Thursday, December 4, 2008
The shortened days are quickly passing. Does that mean Spring will soon be here? Triple shifts, extra errands and certainly my day is overfull.I had a child's Grandmother a half hour late on Tuesday! I was unable to drop off my work at new Sandwich gallery, and quite fearful of what weather forecasts were sharing!Evening shift started rather late yesterday as I made time after children's class to fit that errand into agenda. What am I looking for at this point? Christmas sales will come in handy in January.
Tuesday, December 2, 2008
Well, I had intended to drop off my work at Black Iris Gallery in Sandwich but a little girl's Grandmother was a half hour late picking her up in the class I substituted today. Hopefully I can swing it tomorrow. It's quite frustrating when drop off hours are only during working hours. Some artists have to support themselves and children at regular jobs. I was able to get down and print up the beginnings of editions of my series. I will have to remember that I must wear clothes to get inked rather than clothes to teach!

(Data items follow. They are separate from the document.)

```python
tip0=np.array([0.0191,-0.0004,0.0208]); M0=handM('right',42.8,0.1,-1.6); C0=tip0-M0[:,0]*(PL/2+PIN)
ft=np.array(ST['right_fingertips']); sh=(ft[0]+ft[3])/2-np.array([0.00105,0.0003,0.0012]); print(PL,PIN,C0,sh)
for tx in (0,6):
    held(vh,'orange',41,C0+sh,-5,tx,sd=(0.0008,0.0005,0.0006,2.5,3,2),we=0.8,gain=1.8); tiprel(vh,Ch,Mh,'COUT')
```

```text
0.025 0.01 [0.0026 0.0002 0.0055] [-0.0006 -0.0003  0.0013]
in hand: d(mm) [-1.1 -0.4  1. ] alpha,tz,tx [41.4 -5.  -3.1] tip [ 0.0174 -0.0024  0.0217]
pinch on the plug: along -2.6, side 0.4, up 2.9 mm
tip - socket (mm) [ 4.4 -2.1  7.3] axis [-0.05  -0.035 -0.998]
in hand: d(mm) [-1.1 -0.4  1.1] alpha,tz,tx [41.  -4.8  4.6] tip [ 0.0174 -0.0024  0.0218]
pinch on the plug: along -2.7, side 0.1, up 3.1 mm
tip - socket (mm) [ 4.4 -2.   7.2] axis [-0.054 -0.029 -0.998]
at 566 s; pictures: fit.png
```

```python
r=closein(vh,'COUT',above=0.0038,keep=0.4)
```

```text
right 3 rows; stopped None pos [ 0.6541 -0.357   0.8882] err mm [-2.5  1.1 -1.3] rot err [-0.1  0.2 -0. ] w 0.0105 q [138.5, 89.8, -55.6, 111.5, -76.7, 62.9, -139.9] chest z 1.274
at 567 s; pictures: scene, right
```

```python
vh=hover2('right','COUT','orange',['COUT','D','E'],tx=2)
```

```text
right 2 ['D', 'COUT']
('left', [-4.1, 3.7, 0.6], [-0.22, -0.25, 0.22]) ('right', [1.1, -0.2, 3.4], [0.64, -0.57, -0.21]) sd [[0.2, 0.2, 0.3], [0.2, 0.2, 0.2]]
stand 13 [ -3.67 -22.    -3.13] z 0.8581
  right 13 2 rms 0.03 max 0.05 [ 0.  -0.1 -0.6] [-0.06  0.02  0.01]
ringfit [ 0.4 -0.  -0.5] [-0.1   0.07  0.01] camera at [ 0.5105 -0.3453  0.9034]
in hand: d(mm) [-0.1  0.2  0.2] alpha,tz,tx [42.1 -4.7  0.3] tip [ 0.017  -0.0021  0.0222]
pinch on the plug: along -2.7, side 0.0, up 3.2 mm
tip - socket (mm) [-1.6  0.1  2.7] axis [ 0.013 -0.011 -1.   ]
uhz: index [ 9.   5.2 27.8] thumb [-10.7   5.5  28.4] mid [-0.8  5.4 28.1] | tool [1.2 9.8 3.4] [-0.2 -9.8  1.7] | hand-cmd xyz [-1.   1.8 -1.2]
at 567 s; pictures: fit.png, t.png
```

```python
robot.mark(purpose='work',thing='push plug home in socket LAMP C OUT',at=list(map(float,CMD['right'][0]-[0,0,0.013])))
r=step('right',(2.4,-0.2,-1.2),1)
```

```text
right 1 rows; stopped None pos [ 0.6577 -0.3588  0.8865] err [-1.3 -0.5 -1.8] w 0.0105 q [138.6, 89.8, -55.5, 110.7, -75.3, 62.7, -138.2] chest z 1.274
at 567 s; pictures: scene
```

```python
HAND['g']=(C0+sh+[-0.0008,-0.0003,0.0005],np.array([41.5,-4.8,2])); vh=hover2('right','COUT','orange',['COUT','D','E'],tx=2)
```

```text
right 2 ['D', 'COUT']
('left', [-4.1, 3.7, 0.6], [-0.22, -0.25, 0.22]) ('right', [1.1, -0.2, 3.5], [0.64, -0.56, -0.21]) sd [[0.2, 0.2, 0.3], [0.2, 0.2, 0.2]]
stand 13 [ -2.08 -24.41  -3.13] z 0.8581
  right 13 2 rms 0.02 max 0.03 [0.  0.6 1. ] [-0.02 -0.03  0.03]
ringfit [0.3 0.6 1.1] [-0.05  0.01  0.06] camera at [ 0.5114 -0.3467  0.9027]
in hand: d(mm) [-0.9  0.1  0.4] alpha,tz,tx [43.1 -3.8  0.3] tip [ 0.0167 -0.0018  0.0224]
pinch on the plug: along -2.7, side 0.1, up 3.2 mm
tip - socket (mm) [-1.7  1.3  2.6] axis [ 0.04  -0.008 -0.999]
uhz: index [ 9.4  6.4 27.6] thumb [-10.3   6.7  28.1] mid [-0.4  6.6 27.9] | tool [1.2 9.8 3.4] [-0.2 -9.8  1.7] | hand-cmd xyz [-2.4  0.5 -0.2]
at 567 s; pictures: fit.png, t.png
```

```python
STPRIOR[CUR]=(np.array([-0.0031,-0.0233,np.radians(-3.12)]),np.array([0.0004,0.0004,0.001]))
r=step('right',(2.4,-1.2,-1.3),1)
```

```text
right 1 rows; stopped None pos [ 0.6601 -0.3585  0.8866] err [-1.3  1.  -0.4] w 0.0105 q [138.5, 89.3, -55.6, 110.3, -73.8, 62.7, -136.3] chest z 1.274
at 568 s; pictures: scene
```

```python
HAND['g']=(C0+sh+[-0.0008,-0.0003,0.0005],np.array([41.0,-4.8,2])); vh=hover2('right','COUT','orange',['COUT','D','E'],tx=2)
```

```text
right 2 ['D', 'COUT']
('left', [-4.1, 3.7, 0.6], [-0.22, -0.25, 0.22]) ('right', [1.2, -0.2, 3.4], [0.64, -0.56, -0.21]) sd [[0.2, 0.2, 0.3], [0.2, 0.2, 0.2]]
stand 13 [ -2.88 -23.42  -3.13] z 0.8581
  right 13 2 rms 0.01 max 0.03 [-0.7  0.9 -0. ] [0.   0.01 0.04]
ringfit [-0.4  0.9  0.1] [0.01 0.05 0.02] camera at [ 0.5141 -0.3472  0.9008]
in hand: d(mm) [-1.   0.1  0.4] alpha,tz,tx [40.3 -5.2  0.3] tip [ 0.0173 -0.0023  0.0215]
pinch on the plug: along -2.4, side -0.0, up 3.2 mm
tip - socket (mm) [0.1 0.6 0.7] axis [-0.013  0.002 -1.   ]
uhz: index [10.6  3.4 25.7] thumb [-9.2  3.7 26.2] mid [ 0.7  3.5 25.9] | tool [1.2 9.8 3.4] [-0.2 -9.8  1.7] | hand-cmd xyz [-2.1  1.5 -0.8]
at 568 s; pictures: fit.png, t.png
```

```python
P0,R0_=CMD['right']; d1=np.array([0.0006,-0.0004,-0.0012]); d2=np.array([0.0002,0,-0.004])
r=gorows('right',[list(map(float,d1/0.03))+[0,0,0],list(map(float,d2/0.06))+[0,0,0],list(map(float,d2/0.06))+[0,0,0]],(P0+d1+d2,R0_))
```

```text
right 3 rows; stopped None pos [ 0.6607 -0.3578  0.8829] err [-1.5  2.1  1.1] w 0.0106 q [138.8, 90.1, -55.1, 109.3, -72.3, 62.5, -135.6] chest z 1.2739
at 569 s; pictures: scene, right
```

Im watching for the winter wonderland that other's are reporting but I didn't get four inches snow, but snow mixed with rain and walks are icy yet. Tomorrow is expected to bring more of the same. I'd intended to get weights in the back of my top heavy vehicle, we'll see how the morning progresses. Another day, another class and hopefully a run to the gallery before evening shift at clinic.
Monday, December 1, 2008
I was uploading image for NAL's Holiday Art-Craft Show, I blink my eyes and it's lost in cyberspace! Overtired. Managed to get art to holiday show and returned home to finish pot of turkey rice soup and finish framing piece with mishap yesterday. Picked up a new piece of glass and it snapped! Finally re framed without the mischievous cat hair that vexed me yesterday. In touch with life group invited to next weeks session. Hopefully a go. Tomorrow I substitute for a Yorkville class then off to Sandwich to turn in pieces at Kendall Art Guild's exhibit there.